L’animal domestique – Un arrêté de 2006 fixe la liste « des espèces, races ou variétés domestiques », du moins au sens du code de l’environnement. La définition qu’il en donne est quasi incompréhensible. Pour simplifier on peut dire qu’il s’agit des animaux qui ont fait l’objet d’une sélection par l’homme. On y trouve des mammifères, des oiseaux, des poissons et même des insectes, comme le ver à soie. L’animal de compagnie figure donc dans la liste des animaux domestiques.

Le cheval aussi, tout comme le bœuf, le porc, etc. En 2010, des députés ont déposé une proposition de loi pour que cet équidé soit considéré comme un animal de compagnie. Comme argumentaire, ils défendaient l’idée que de nos jours rien ne différencie un cheval d’un chien, animal qui peut être un outil de travail tout comme un compagnon de loisir. Sauf que les chiens ne finissent pas à l’abattoir… Sur le site de la Fondation Brigitte Bardot, on peut lire que 850 équidés seraient tués chaque jour en France. Mais le Canada reste notre principal fournisseur de viande de cheval. À ma connaissance, cette proposition de loi est restée lettre-morte…

L’animal non domestique – Ce sont toutes les autres espèces.
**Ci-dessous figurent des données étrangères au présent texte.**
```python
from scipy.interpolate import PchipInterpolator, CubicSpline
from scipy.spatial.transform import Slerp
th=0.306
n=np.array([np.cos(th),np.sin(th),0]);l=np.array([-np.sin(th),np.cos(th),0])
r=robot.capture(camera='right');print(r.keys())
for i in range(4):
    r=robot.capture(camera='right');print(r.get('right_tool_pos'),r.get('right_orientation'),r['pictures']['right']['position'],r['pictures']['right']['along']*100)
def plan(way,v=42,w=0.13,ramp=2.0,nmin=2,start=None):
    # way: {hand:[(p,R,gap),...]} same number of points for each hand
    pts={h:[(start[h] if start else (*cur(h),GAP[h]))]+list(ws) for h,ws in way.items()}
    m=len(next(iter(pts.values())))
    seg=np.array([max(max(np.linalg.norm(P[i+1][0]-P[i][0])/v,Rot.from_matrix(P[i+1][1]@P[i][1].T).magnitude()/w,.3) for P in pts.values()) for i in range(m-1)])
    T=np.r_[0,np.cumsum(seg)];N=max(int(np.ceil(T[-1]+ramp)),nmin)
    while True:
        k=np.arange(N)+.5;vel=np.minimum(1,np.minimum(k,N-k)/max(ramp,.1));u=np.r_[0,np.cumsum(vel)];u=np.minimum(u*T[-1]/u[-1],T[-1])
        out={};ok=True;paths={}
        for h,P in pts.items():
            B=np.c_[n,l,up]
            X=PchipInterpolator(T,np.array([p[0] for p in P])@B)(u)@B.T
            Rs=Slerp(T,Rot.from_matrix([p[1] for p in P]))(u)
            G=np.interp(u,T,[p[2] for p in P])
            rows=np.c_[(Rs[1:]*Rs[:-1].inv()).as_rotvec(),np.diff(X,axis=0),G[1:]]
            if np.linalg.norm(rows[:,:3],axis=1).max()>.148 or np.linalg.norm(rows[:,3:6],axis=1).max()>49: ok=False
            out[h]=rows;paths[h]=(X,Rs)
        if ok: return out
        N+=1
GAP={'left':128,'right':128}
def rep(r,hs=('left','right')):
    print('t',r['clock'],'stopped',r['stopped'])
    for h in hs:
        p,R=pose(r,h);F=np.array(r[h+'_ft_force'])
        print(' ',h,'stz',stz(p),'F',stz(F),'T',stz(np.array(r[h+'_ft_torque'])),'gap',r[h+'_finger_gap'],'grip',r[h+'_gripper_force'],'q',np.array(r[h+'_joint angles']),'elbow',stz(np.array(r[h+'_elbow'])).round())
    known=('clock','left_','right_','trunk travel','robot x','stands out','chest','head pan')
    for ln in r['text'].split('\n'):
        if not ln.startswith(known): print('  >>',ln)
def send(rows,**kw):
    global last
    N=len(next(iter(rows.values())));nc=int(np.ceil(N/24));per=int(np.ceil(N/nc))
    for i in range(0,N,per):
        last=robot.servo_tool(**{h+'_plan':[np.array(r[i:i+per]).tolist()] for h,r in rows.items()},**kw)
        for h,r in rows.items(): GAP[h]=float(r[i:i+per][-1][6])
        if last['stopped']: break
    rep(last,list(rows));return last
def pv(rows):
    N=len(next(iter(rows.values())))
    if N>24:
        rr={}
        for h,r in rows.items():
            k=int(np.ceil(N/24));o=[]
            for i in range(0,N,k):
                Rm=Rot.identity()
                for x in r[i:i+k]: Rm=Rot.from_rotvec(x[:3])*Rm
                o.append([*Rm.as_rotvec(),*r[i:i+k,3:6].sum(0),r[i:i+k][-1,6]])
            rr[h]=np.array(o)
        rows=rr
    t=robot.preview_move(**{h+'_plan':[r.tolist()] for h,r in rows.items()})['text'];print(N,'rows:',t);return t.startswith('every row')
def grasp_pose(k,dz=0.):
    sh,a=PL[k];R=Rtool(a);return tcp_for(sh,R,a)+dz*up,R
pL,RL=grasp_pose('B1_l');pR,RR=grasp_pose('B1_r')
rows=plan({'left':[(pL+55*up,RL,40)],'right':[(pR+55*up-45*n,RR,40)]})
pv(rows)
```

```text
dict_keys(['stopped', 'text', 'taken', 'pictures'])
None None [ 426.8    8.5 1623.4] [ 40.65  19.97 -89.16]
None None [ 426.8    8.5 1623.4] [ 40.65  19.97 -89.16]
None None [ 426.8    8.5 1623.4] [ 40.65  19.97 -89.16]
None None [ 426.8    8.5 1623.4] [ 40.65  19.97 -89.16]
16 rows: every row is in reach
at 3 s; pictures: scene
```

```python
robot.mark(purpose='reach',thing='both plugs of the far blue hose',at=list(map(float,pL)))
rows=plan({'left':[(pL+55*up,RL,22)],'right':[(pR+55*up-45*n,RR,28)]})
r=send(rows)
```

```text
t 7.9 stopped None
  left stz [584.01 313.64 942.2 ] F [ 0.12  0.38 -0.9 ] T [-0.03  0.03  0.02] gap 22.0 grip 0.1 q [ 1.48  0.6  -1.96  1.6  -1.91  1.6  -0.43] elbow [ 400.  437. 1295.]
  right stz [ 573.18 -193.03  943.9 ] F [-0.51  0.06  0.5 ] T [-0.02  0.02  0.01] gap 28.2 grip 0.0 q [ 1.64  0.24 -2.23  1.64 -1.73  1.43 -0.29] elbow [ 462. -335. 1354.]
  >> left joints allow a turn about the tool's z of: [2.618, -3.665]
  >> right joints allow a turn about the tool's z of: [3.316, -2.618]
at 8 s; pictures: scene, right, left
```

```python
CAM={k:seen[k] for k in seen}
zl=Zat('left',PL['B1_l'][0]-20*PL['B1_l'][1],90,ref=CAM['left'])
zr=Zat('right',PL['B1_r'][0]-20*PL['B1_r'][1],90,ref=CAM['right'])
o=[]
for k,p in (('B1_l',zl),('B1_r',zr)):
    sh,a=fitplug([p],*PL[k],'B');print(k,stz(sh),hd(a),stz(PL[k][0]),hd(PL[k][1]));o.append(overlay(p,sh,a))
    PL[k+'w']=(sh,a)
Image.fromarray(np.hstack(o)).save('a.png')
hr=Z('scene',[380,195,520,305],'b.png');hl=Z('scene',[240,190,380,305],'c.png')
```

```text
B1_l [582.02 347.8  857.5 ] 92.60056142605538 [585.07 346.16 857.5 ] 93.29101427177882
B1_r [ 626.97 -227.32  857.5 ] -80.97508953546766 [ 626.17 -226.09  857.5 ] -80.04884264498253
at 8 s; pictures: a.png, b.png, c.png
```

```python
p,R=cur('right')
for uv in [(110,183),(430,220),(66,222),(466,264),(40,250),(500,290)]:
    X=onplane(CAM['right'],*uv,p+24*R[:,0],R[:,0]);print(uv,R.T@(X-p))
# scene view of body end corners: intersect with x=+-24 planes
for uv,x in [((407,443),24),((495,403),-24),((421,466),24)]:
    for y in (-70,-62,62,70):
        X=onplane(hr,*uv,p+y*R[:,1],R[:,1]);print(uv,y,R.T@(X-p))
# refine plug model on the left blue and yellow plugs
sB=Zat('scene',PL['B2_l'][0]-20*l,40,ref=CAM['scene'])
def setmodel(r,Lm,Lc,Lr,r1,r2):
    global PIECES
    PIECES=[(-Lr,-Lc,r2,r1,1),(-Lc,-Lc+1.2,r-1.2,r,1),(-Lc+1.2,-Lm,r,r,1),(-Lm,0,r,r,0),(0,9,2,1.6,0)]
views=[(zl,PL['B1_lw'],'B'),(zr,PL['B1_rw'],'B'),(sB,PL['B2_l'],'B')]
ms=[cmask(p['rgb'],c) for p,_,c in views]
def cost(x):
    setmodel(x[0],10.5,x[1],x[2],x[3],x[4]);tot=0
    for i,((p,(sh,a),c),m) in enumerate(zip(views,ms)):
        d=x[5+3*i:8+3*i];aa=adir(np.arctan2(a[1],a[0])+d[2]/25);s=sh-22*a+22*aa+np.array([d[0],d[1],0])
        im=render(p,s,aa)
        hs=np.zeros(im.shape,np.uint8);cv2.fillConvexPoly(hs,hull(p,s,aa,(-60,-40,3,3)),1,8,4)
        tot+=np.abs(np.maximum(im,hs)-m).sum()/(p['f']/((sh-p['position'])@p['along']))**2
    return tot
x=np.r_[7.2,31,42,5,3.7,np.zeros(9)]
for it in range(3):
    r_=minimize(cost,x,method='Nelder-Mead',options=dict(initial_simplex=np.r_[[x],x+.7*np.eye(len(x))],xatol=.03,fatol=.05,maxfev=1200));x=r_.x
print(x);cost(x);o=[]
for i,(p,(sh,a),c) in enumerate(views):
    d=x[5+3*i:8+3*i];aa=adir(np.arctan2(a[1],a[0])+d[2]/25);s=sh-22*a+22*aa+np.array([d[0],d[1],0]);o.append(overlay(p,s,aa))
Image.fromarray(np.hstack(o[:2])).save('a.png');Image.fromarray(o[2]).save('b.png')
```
Elles ne font donc l’objet d’aucune protection juridique lorsqu’elles vivent à l’état sauvage (sauf espèces protégées). Pour le code de l’environnement, sont considérées comme espèces animales non domestiques celles qui n’ont pas subi de modifications par sélection de la part de l’homme. La liste est établie par arrêté après avis du Conseil national de la protection de la nature (R-411-1).

Pour revenir à des choses sérieuses, c’est-à-dire l’accident de Mme Chirac, elle n’a heureusement pas été blessée. La préfecture de Corrèze a aussitôt envoyé un véhicule de remplacement et elle a pu poursuivre sa route. Oui, je sais bien, à l’heure de la rigueur, certains vont se poser des questions… Mais dans ce billet dédié aux bêtes et à leurs amis, je me contenterai d’une pensée pour le chevreuil.